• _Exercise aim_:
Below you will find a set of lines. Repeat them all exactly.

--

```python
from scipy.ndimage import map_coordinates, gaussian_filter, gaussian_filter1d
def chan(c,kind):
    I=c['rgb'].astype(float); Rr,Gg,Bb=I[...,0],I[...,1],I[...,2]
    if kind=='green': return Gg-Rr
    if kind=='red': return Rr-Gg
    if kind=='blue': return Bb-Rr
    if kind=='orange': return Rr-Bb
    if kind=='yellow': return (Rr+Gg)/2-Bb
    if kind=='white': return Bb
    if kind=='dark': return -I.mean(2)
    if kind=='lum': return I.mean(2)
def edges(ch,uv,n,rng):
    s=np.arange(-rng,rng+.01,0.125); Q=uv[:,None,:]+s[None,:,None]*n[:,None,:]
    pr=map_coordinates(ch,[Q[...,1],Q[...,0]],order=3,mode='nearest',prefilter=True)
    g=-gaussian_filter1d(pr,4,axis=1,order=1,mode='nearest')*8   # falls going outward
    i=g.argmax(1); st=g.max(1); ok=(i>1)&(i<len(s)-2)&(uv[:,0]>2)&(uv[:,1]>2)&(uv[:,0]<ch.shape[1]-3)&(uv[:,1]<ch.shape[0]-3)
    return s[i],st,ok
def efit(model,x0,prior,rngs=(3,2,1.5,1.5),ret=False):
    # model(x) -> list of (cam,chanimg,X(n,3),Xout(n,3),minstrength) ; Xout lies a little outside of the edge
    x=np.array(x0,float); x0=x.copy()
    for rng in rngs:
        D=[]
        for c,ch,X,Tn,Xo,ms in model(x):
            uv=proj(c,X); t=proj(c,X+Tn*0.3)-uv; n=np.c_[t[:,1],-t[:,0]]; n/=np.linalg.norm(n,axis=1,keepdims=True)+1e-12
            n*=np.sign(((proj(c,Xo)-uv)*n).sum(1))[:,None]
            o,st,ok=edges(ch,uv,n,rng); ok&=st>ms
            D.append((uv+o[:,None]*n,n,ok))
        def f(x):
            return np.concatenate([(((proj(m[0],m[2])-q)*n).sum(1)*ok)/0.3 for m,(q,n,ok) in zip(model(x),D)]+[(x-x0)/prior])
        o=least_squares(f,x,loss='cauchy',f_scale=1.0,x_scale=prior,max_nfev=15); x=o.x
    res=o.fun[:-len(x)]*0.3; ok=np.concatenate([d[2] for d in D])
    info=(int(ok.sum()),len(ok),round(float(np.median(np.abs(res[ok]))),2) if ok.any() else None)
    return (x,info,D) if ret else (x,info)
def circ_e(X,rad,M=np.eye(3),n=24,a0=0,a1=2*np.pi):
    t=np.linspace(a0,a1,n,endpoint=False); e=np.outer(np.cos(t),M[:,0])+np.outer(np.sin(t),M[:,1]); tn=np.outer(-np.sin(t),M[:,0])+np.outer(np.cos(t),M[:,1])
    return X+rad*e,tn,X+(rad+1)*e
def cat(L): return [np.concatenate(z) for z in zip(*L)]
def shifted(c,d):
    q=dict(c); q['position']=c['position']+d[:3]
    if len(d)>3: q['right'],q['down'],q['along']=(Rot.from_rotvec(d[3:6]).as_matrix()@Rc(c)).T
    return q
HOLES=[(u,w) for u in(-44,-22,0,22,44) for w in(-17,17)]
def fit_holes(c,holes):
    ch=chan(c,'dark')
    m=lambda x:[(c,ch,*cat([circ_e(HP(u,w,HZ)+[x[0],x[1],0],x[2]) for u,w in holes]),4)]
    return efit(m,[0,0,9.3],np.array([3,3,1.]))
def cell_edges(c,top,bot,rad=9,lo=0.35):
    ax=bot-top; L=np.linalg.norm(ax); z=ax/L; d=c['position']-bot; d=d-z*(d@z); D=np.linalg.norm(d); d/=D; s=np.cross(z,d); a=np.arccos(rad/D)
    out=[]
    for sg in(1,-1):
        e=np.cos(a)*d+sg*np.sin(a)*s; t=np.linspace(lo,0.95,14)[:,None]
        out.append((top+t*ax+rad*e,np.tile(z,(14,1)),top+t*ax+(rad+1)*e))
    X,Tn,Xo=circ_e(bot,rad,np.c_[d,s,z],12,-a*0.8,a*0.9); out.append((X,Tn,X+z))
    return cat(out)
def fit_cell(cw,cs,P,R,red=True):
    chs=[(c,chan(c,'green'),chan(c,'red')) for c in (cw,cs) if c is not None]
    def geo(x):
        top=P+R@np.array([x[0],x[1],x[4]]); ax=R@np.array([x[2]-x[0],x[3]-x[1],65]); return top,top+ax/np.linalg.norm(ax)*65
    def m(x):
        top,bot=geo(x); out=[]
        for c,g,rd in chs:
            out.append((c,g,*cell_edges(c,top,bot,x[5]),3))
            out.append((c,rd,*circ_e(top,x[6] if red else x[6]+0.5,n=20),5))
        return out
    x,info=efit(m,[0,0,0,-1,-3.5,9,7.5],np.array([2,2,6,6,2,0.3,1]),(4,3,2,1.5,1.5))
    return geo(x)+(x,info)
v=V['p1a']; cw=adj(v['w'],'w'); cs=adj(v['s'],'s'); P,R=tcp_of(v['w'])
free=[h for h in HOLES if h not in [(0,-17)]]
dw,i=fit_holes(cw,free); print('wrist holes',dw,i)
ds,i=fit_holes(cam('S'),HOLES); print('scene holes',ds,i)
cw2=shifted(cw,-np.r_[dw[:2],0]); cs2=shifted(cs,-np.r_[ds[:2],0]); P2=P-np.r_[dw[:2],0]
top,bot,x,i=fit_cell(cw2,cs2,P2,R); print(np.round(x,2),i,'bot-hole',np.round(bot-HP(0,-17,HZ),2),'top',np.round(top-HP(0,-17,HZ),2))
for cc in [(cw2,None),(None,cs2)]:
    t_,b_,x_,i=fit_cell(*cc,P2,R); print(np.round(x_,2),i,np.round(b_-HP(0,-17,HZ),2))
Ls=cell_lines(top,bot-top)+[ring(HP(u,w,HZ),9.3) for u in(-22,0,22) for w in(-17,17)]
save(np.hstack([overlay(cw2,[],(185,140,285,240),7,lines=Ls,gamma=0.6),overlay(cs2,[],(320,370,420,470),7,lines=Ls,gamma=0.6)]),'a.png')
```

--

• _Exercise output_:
```python
from scipy.ndimage import map_coordinates, gaussian_filter, gaussian_filter1d
def chan(c,kind):
    I=c['rgb'].astype(float); Rr,Gg,Bb=I[...,0],I[...,1],I[...,2]
    if kind=='green': return Gg-Rr
    if kind=='red': return Rr-Gg
    if kind=='blue': return Bb-Rr
    if kind=='orange': return Rr-Bb
    if kind=='yellow': return (Rr+Gg)/2-Bb
    if kind=='white': return Bb
    if kind=='dark': return -I.mean(2)
    if kind=='lum': return I.mean(2)
def edges(ch,uv,n,rng):
    s=np.arange(-rng,rng+.01,0.125); Q=uv[:,None,:]+s[None,:,None]*n[:,None,:]
    pr=map_coordinates(ch,[Q[...,1],Q[...,0]],order=3,mode='nearest',prefilter=True)
    g=-gaussian_filter1d(pr,4,axis=1,order=1,mode='nearest')*8   # falls going outward
    i=g.argmax(1); st=g.max(1); ok=(i>1)&(i<len(s)-2)&(uv[:,0]>2)&(uv[:,1]>2)&(uv[:,0]<ch.shape[1]-3)&(uv[:,1]<ch.shape[0]-3)
    return s[i],st,ok
def efit(model,x0,prior,rngs=(3,2,1.5,1.5),ret=False):
    # model(x) -> list of (cam,chanimg,X(n,3),Xout(n,3),minstrength) ; Xout lies a little outside of the edge
    x=np.array(x0,float); x0=x.copy()
    for rng in rngs:
        D=[]
        for c,ch,X,Tn,Xo,ms in model(x):
            uv=proj(c,X); t=proj(c,X+Tn*0.3)-uv; n=np.c_[t[:,1],-t[:,0]]; n/=np.linalg.norm(n,axis=1,keepdims=True)+1e-12
            n*=np.sign(((proj(c,Xo)-uv)*n).sum(1))[:,None]
            o,st,ok=edges(ch,uv,n,rng); ok&=st>ms
            D.append((uv+o[:,None]*n,n,ok))
        def f(x):
            return np.concatenate([(((proj(m[0],m[2])-q)*n).sum(1)*ok)/0.3 for m,(q,n,ok) in zip(model(x),D)]+[(x-x0)/prior])
        o=least_squares(f,x,loss='cauchy',f_scale=1.0,x_scale=prior,max_nfev=15); x=o.x
    res=o.fun[:-len(x)]*0.3; ok=np.concatenate([d[2] for d in D])
    info=(int(ok.sum()),len(ok),round(float(np.median(np.abs(res[ok]))),2) if ok.any() else None)
    return (x,info,D) if ret else (x,info)
def circ_e(X,rad,M=np.eye(3),n=24,a0=0,a1=2*np.pi):
    t=np.linspace(a0,a1,n,endpoint=False); e=np.outer(np.cos(t),M[:,0])+np.outer(np.sin(t),M[:,1]); tn=np.outer(-np.sin(t),M[:,0])+np.outer(np.cos(t),M[:,1])
    return X+rad*e,tn,X+(rad+1)*e
def cat(L): return [np.concatenate(z) for z in zip(*L)]
def shifted(c,d):
    q=dict(c); q['position']=c['position']+d[:3]
    if len(d)>3: q['right'],q['down'],q['along']=(Rot.from_rotvec(d[3:6]).as_matrix()@Rc(c)).T
    return q
HOLES=[(u,w) for u in(-44,-22,0,22,44) for w in(-17,17)]
def fit_holes(c,holes):
    ch=chan(c,'dark')
    m=lambda x:[(c,ch,*cat([circ_e(HP(u,w,HZ)+[x[0],x[1],0],x[2]) for u,w in holes]),4)]
    return efit(m,[0,0,9.3],np.array([3,3,1.]))
def cell_edges(c,top,bot,rad=9,lo=0.35):
    ax=bot-top; L=np.linalg.norm(ax); z=ax/L; d=c['position']-bot; d=d-z*(d@z); D=np.linalg.norm(d); d/=D; s=np.cross(z,d); a=np.arccos(rad/D)
    out=[]
    for sg in(1,-1):
        e=np.cos(a)*d+sg*np.sin(a)*s; t=np.linspace(lo,0.95,14)[:,None]
        out.append((top+t*ax+rad*e,np.tile(z,(14,1)),top+t*ax+(rad+1)*e))
    X,Tn,Xo=circ_e(bot,rad,np.c_[d,s,z],12,-a*0.8,a*0.9); out.append((X,Tn,X+z))
    return cat(out)
def fit_cell(cw,cs,P,R,red=True):
    chs=[(c,chan(c,'green'),chan(c,'red')) for c in (cw,cs) if c is not None]
    def geo(x):
        top=P+R@np.array([x[0],x[1],x[4]]); ax=R@np.array([x[2]-x[0],x[3]-x[1],65]); return top,top+ax/np.linalg.norm(ax)*65
    def m(x):
        top,bot=geo(x); out=[]
        for c,g,rd in chs:
            out.append((c,g,*cell_edges(c,top,bot,x[5]),3))
            out.append((c,rd,*circ_e(top,x[6] if red else x[6]+0.5,n=20),5))
        return out
    x,info=efit(m,[0,0,0,-1,-3.5,9,7.5],np.array([2,2,6,6,2,0.3,1]),(4,3,2,1.5,1.5))
    return geo(x)+(x,info)
v=V['p1a']; cw=adj(v['w'],'w'); cs=adj(v['s'],'s'); P,R=tcp_of(v['w'])
free=[h for h in HOLES if h not in [(0,-17)]]
dw,i=fit_holes(cw,free); print('wrist holes',dw,i)
ds,i=fit_holes(cam('S'),HOLES); print('scene holes',ds,i)
cw2=shifted(cw,-np.r_[dw[:2],0]); cs2=shifted(cs,-np.r_[ds[:2],0]); P2=P-np.r_[dw[:2],0]
top,bot,x,i=fit_cell(cw2,cs2,P2,R); print(np.round(x,2),i,'bot-hole',np.round(bot-HP(0,-17,HZ),2),'top',np.round(top-HP(0,-17,HZ),2))
for cc in [(cw2,None),(None,cs2)]:
    t_,b_,x_,i=fit_cell(*cc,P2,R); print(np.round(x_,2),i,np.round(b_-HP(0,-17,HZ),2))
Ls=cell_lines(top,bot-top)+[ring(HP(u,w,HZ),9.3) for u in(-22,0,22) for w in(-17,17)]
save(np.hstack([overlay(cw2,[],(185,140,285,240),7,lines=Ls,gamma=0.6),overlay(cs2,[],(320,370,420,470),7,lines=Ls,gamma=0.6)]),'a.png')
```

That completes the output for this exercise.